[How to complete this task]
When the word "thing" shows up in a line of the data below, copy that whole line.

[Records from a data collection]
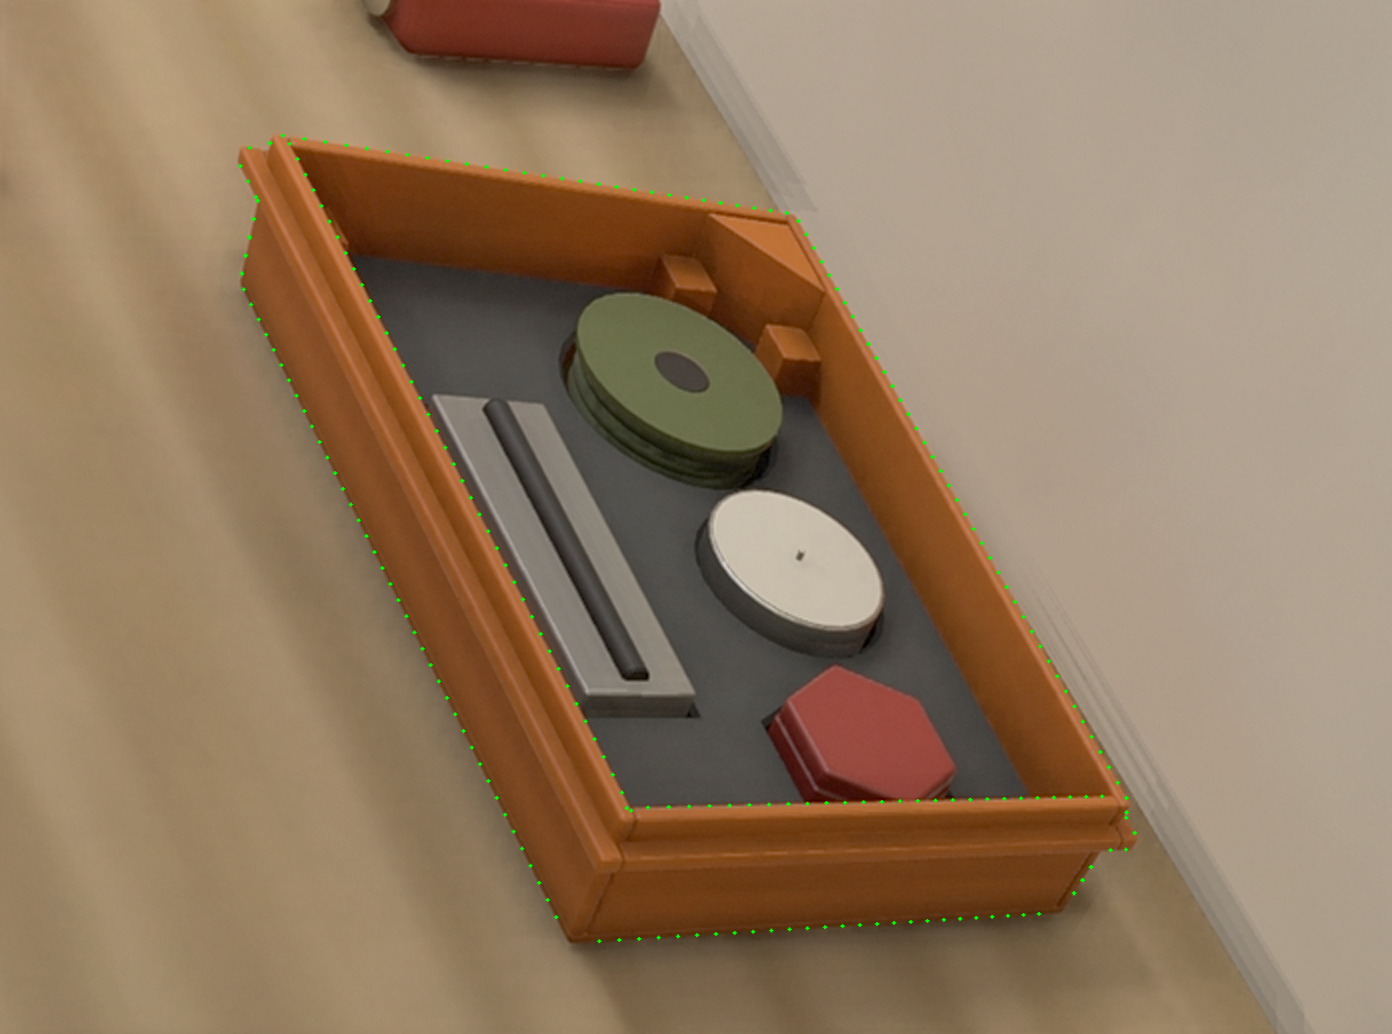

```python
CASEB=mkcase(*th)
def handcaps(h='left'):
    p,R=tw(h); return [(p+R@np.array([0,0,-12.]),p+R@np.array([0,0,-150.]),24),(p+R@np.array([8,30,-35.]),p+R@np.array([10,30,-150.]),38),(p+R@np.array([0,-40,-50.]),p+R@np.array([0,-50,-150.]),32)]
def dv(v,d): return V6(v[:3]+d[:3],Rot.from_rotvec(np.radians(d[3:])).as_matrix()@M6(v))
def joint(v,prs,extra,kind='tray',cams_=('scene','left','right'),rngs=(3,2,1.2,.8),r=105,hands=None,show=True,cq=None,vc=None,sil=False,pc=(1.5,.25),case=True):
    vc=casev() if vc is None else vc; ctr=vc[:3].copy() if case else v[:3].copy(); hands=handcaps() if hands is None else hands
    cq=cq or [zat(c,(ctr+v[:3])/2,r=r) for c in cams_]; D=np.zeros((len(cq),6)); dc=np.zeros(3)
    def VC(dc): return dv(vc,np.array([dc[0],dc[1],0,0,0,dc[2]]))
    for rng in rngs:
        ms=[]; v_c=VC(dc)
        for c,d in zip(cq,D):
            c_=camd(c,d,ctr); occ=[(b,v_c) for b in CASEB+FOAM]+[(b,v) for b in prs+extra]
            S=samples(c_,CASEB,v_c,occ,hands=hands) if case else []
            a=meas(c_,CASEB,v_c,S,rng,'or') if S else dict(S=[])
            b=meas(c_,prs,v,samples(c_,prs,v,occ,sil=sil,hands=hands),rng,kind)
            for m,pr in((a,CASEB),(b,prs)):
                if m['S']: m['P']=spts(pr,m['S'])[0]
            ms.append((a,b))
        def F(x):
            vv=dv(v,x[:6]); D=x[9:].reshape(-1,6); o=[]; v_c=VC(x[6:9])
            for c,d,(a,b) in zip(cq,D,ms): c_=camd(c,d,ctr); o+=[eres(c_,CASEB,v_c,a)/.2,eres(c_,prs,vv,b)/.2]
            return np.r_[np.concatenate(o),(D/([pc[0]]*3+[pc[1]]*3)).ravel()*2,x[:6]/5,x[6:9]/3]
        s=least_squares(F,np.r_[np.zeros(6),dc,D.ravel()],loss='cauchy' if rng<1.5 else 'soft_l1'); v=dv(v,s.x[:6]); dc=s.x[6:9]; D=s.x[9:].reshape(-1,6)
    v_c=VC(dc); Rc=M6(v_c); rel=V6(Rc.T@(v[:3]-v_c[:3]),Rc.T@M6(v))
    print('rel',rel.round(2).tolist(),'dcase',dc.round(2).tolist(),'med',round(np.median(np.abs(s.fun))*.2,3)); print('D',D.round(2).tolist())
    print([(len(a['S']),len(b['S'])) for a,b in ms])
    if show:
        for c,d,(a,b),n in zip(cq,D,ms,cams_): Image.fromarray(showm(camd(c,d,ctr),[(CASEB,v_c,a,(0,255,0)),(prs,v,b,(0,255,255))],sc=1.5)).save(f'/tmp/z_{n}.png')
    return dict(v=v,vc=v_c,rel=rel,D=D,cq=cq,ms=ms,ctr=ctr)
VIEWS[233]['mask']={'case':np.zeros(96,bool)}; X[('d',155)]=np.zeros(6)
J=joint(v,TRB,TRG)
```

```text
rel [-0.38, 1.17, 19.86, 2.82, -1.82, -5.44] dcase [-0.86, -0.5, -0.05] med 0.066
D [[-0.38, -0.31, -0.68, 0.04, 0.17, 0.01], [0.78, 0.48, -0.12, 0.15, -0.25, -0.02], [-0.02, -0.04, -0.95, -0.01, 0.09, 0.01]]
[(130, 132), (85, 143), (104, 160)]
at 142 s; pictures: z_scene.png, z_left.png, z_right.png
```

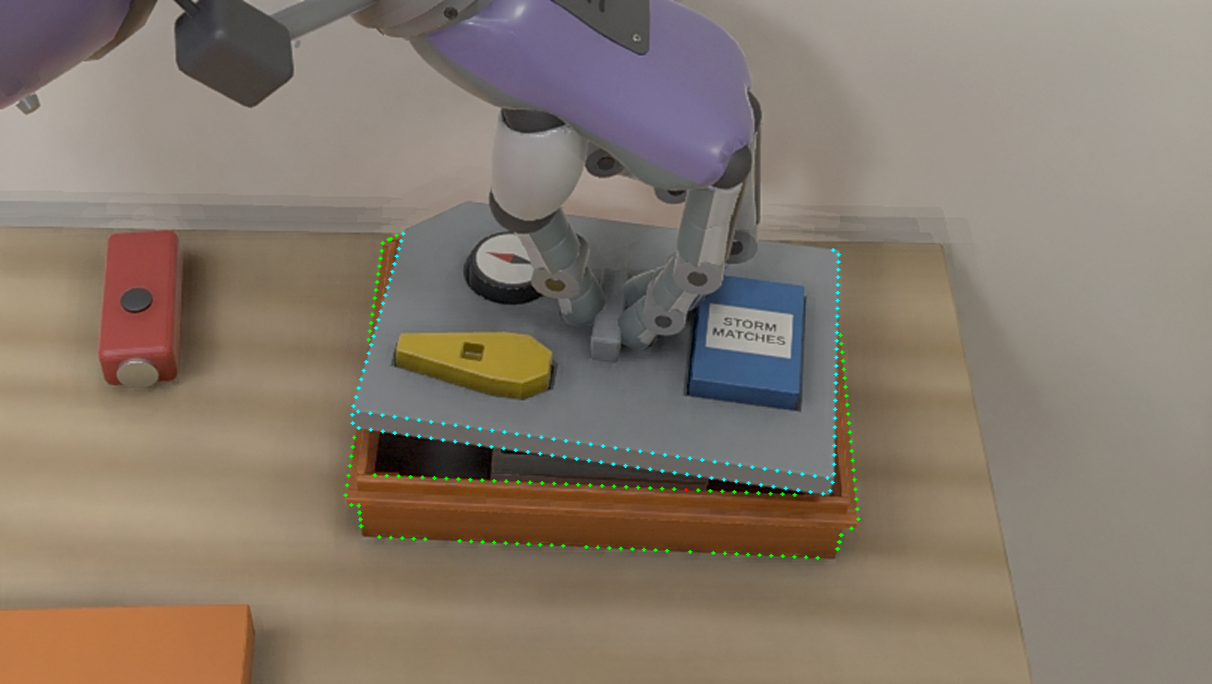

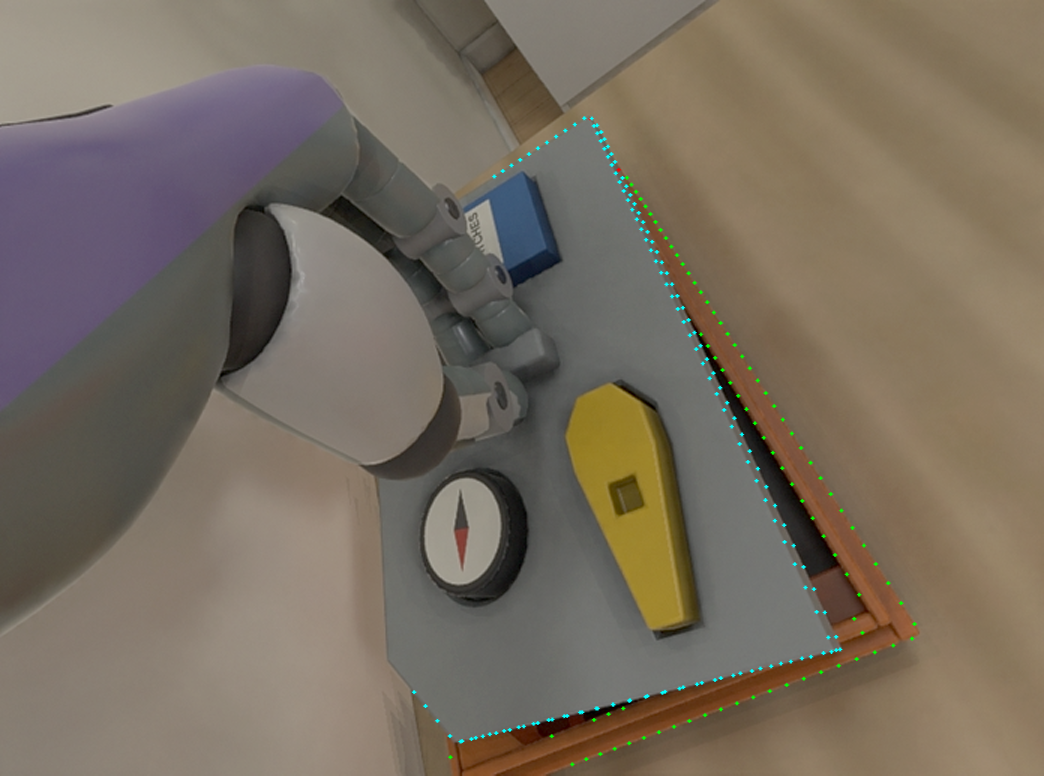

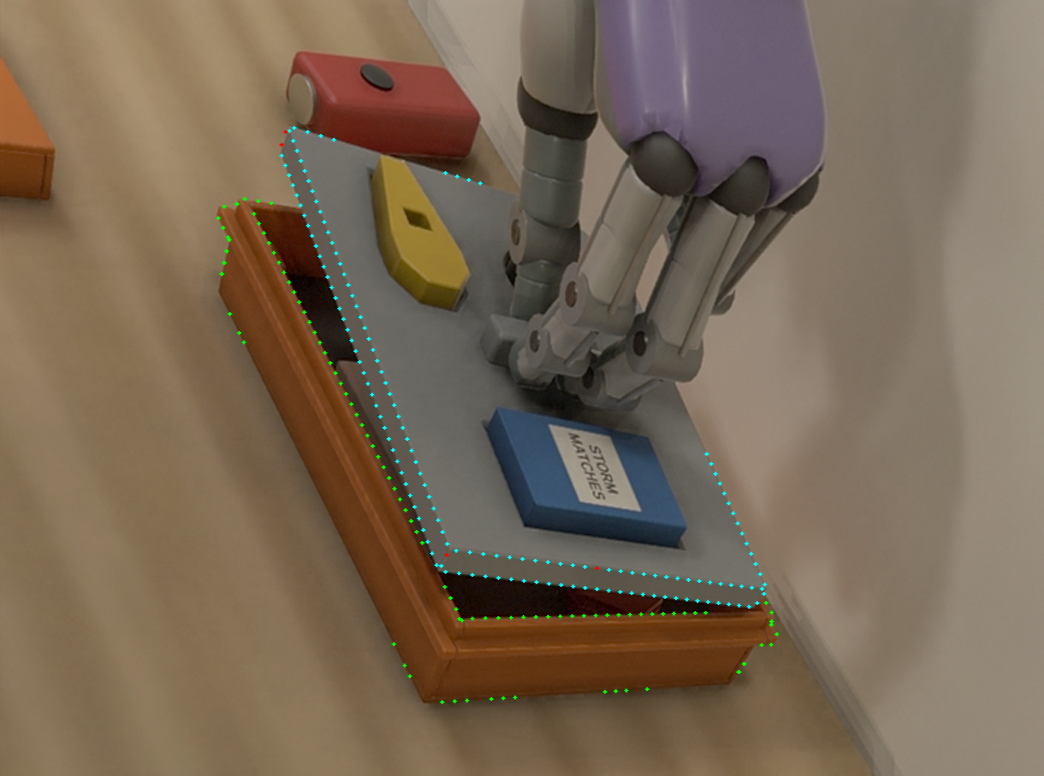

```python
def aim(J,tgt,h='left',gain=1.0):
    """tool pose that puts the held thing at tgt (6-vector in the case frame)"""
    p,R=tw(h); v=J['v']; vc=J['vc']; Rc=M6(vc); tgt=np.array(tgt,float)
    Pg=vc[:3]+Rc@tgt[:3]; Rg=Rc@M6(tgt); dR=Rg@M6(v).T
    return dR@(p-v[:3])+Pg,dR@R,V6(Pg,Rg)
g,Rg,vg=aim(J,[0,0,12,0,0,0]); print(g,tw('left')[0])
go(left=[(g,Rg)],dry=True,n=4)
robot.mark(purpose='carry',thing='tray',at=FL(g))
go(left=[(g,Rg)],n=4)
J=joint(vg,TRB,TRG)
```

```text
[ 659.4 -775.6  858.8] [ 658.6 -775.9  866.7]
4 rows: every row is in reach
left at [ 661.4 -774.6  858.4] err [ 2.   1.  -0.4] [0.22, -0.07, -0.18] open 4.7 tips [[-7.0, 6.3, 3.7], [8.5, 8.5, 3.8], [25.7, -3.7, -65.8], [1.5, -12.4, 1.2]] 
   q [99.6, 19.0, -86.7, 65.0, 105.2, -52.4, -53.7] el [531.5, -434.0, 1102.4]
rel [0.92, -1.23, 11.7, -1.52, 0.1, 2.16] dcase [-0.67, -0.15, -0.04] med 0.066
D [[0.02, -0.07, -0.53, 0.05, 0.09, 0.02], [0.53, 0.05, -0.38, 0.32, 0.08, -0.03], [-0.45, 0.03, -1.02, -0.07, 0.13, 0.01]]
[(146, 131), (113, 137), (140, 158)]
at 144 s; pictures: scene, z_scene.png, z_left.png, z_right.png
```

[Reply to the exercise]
    """tool pose that puts the held thing at tgt (6-vector in the case frame)"""
robot.mark(purpose='carry',thing='tray',at=FL(g))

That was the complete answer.